Phillip was already at the bookstore and David in his office by the time she’d rolled out of bed. He’d heard her clanking around the kitchen, and then she’d come in, rubbing her eyes and yawning, saying “G’morning, Daddy,” and he’d said, “Morning, sweetheart,” and she’d taken his coffee mug and refilled it for him. He’d thanked her distractedly, never taking his eyes from the laptop.

A little while later, she’d popped her head back in, dressed, hair pulled back and covered in a teal bandana, earrings dangling from her ears, and she’d said, “I’m off! I’ll be back later. I’ve got my phone if you need me, okay?”

And every day for the last six years, David regretted what he’d said next. If he’d known what was to come, if he’d known and there’d been no way to stop it, he’d have gotten up from behind his desk and gone to her. He’d have hugged her tightly, whispering in her ear that she had made him the happiest he’d ever been, that he’d been scared when she’d come to live with them because she’d been so tiny, but that she’d made him a better man, that for the rest of his life, he would always think of himself as a father because she gave that to him. He’d have said that he loved her more than anything in the world.

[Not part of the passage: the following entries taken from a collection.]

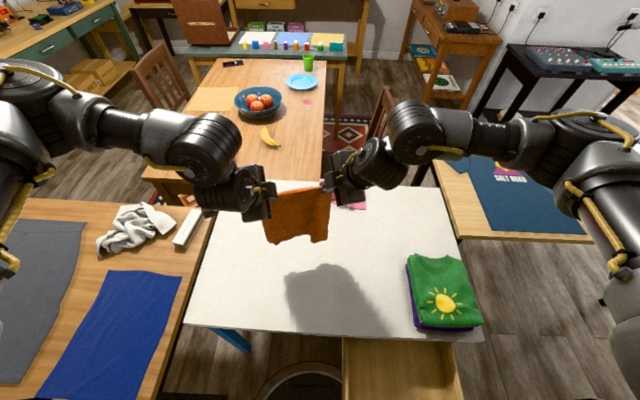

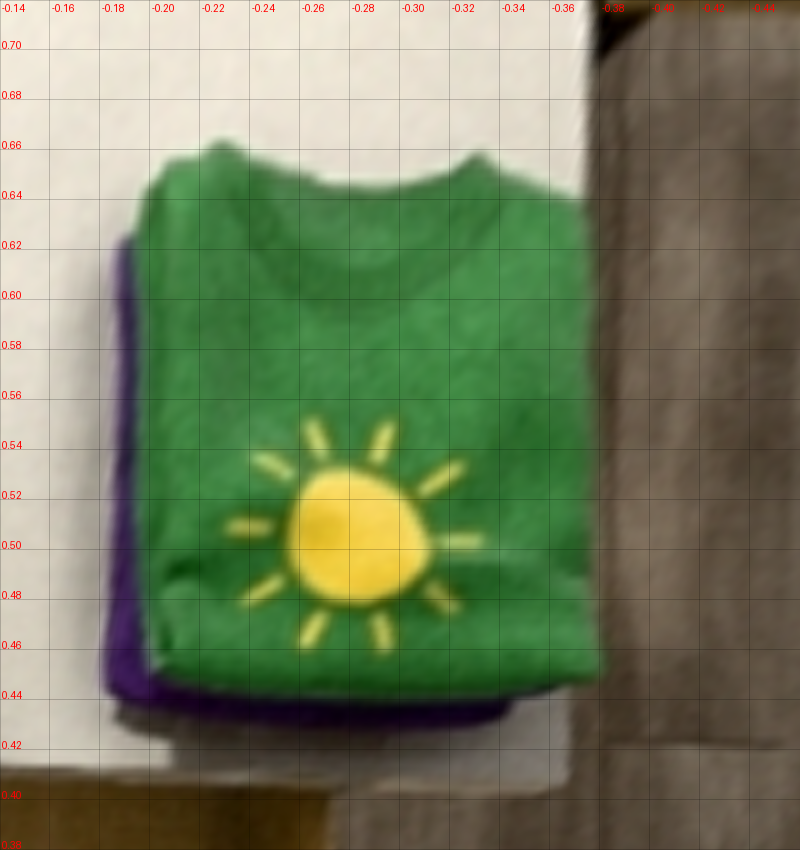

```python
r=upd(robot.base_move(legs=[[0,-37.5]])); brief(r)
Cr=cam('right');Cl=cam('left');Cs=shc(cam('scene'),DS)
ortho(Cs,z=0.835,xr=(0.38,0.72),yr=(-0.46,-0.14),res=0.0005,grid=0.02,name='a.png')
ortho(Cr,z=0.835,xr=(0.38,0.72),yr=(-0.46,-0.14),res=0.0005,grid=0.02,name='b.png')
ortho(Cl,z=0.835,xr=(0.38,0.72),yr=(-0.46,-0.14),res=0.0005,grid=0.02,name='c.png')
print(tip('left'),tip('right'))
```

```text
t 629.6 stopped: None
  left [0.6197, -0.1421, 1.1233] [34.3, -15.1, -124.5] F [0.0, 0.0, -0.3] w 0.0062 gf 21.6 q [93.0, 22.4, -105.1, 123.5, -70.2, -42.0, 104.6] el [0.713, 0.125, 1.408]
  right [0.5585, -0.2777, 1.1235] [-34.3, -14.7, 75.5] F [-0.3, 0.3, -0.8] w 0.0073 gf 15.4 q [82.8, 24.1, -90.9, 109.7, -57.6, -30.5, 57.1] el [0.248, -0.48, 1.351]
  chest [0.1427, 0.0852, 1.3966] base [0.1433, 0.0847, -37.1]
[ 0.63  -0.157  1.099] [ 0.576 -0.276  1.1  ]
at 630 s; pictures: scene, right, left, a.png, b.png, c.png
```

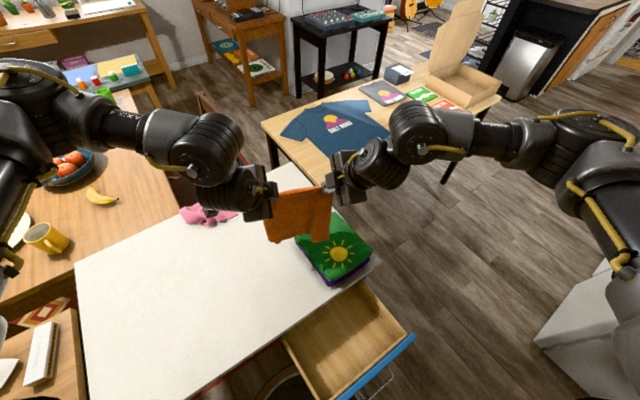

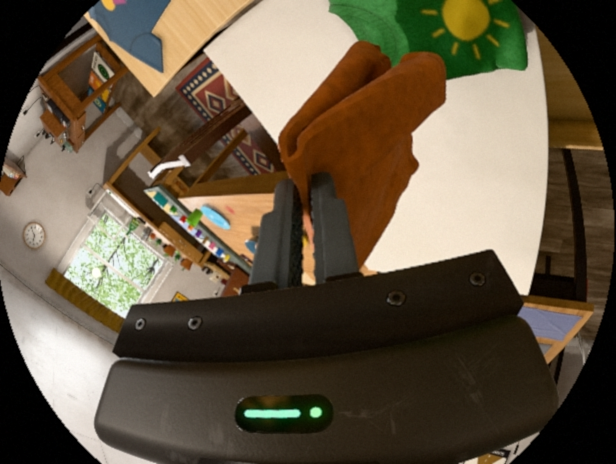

Instead, he had barely looked up and said, “Have a good day. I’ll see you later.”

Have a good day.

I’ll see you later.

She had smiled at him.

Then she was gone.

Have a good day.

I’ll see you later.

“That was the last thing she said to me,” David had told the police. “And that was the last thing I said to her.”

The detective had smiled sympathetically at him.

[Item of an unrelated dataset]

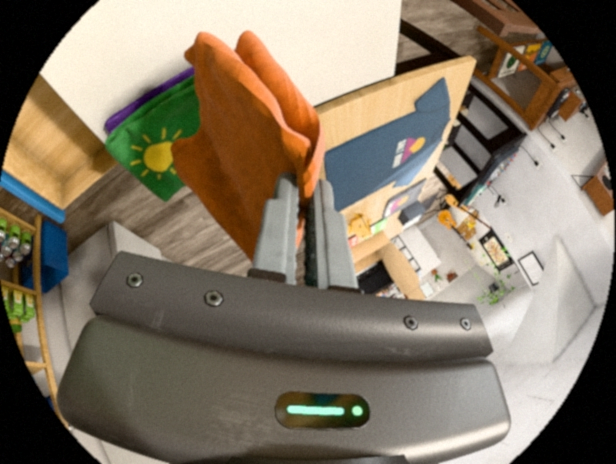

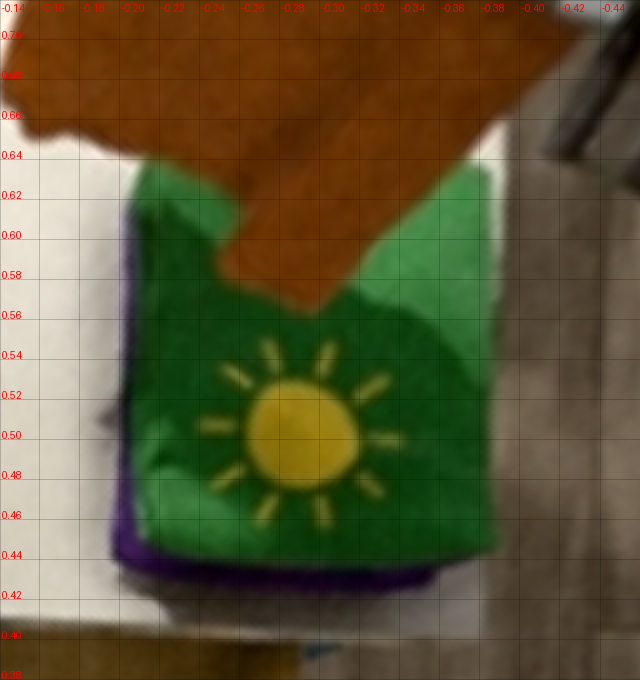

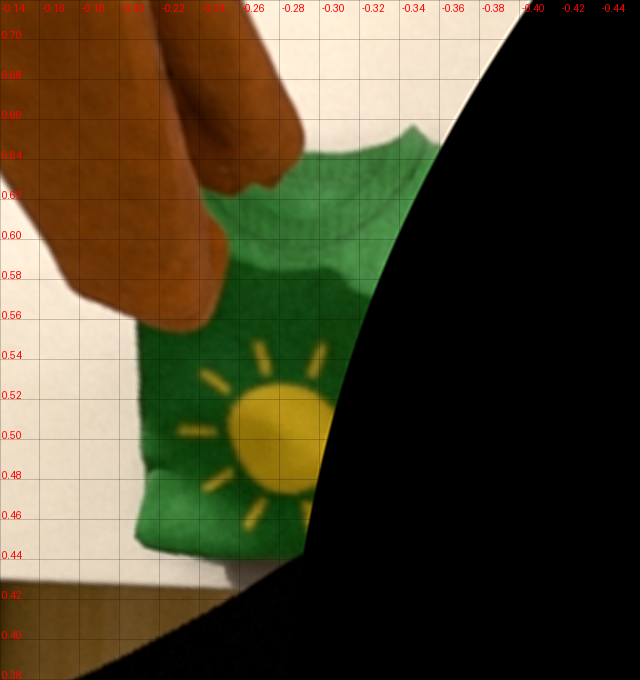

And then asked if Alice had ever run off before. Maybe she’d gotten herself into something she couldn’t get out of. “She have a pimp?” the detective had asked.

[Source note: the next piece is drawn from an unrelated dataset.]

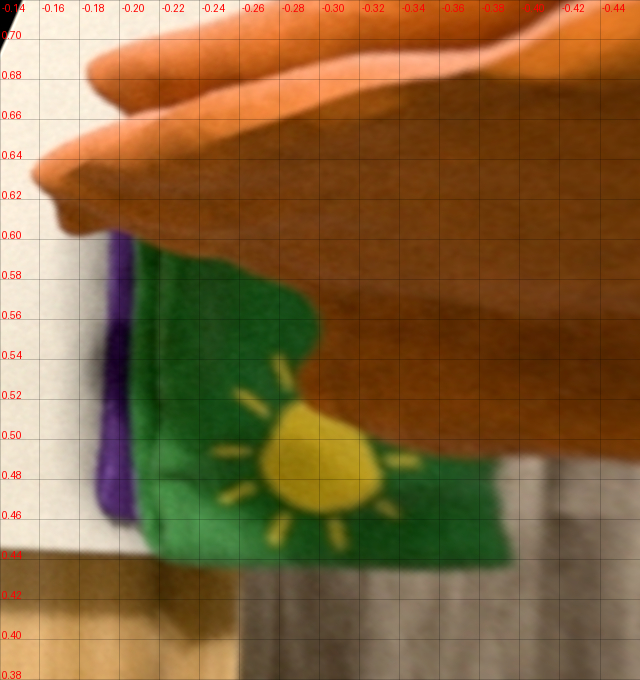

David had been barely able to stop himself from reaching across the desk and grabbing the detective by the back of his neck and slamming his face against the table. “Would you be asking me these same questions if she was white?” he’d spat.

“Of course, sir,” the detective had said, sounding coolly amused. “Of course we would.”

He hadn’t believed that in the slightest.

He should have taken that as a sign. He and Phillip would learn very quickly that many people were, at best, indifferent to a missing black woman. The worst of them were dismissive. They were on the news in DC and in Virginia and Maryland, but it faded. Within a week. They watched in horror as she went from the second or third story to not even being mentioned at all. They’d been outraged, as had Alice’s friends, and GWU had held a vigil for her, a candlelight vigil, and later, much, much later, David would find the photos from that night of him standing on the stage with his arm around Phillip’s shoulders. Phillip, whose face was pressed against David’s neck while David himself spoke to the large crowd that had stood before him.

And when night came, when they would both be wide-awake and staring at the ceiling, unable to even contemplate sleep even though they were both so, so tired, he would think to himself, You keep going, sweetheart. Wherever you are, you keep going, because your papa and I are coming for you. I will not stop. I will never stop.